Beautiful storytelling - Viking Voyagers launches in most important show ever held at National Maritime Museum Cornwall

| 24 March 2015

A major new Norse show, Viking Voyagers, has just opened at the National Maritime Museum Cornwall

A photo of a recreation of a viking longboat inside a museum
A Viking boatyard, complete with an iconic six-metre faering, lies at the centre of Cornwall's Viking invasion© NMMC
The British Museum, the national museums of Denmark and Ireland and Manx National Heritage have played vital roles in taking tales of the Vikings to Cornwall, where 1,000-year-old artefacts range from slave chains to weaponry and the theatre has been turned into a beach market scene complete with a full-scale replica of a huge coastal cargo ship from 11th century Denmark.

A boat-builder’s yard is deliberately designed for visitors to touch and feel. At its centre, a six-metre Viking small boat – the Norwegian faering – has been built by hand at the Falmouth Marine School, where constructors became apprentice Viking craftspeople.

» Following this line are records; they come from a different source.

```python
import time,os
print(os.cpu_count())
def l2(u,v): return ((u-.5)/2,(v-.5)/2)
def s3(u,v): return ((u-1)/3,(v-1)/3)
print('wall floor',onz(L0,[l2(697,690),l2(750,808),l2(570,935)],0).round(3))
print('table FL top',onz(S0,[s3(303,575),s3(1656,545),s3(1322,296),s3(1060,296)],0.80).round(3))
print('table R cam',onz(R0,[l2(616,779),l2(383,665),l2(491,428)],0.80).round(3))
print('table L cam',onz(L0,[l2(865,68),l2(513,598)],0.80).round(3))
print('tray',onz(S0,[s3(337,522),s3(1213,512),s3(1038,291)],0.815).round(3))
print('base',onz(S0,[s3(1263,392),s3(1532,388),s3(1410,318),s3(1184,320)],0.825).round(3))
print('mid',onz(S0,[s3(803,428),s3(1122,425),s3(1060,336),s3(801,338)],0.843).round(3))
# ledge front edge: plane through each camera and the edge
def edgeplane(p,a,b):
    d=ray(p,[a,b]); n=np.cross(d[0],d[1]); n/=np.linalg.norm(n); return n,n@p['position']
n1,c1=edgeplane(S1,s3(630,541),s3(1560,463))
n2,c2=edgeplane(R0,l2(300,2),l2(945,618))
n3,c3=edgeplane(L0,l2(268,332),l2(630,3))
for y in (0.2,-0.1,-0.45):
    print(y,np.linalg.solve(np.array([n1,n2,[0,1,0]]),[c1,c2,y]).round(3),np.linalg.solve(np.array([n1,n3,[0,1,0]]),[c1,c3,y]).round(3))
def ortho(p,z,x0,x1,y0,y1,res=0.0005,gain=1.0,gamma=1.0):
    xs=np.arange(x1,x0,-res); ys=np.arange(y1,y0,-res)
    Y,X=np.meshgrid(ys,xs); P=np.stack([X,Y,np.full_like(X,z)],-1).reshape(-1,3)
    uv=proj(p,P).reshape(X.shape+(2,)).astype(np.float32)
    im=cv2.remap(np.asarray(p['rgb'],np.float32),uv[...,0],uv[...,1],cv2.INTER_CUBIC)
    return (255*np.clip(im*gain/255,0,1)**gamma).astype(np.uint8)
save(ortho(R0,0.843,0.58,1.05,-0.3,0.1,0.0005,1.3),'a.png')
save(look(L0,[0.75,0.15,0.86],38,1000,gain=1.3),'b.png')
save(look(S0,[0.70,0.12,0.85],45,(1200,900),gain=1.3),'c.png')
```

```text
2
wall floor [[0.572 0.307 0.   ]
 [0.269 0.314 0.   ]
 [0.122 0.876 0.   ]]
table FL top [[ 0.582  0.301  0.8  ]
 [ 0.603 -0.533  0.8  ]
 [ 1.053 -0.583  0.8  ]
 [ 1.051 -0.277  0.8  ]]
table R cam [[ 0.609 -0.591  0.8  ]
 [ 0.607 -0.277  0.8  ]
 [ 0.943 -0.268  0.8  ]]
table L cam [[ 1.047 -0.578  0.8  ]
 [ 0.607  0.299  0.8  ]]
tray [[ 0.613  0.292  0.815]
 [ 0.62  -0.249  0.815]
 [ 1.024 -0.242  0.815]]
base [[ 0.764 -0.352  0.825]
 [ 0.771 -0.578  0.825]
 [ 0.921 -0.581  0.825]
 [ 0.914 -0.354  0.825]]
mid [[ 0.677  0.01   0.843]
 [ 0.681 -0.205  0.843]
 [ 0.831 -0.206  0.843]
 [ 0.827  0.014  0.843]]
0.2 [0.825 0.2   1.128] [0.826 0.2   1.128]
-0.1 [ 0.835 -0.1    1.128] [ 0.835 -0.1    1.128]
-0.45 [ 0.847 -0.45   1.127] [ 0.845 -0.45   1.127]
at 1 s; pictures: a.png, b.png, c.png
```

A photo of various small stone artefacts from viking times inside a museum display case
The show portrays Vikings as entrepreneurs© NMMC
The history of Britain and Ireland was transformed by the impact of Viking raiding and colonisation – we still utter their words in our everyday language such as starboard, berserk, kid and ransack.

What began as small encampments up river grew to be Viking towns such as Dublin, which for a time was the centre of the European slave trade. Cornwall was very much part of the Irish Sea world, and the exhibition offers tantalising evidence of Vikings in Cornwall.

A photo of a circular gold ring against a white surface and background
An arm ring© Trustees of the British Museum
“This show has taken years to develop,” says Richard Doughty, the Director of the museum, calling the exhibition “undoubtedly” the most important ever held there.

“The museum’s legacy of award-winning work has now afforded us the opportunity to access national and international collections, securing loans with major partner museums, and offering Cornwall and the South West a unique first in being able to see these items outside of these national and international institutions.

A photo of a long silver sword
A sword© Trustees of the British Museum
“You might think you know the Vikings but you will have never experienced them in the way this new exhibition promises.”

Dr Tehmina Goskar, the Exhibitions Registrar, calls the narrative “incredibly alluring.”

A photo of a large angular dark green pot
A small bell from a child's burial© Manx National Heritage
“They have left us with a legacy of beautiful storytelling in their Sagas and astonishing material culture.

“Above all, the Vikings were sailors. Their men, women and children thrived because of their skills with boats and seafaring, so with our harbour location, celebrating the sea and small boats, there is no better place to come to hear their stories.

A photo of a viking bronze artefact
A bronze pommel and upper guard from Viking sword (early 900s AD)© Manx National Heritage
“I am completely delighted to bring amazing Viking antiquities to Cornwall for the very first time, some of which have never been on display in any museum before.”

Goskar has worked with Dr Gareth Williams, the world-renowned Viking expert from the British Museum who has been a guest curator of the show.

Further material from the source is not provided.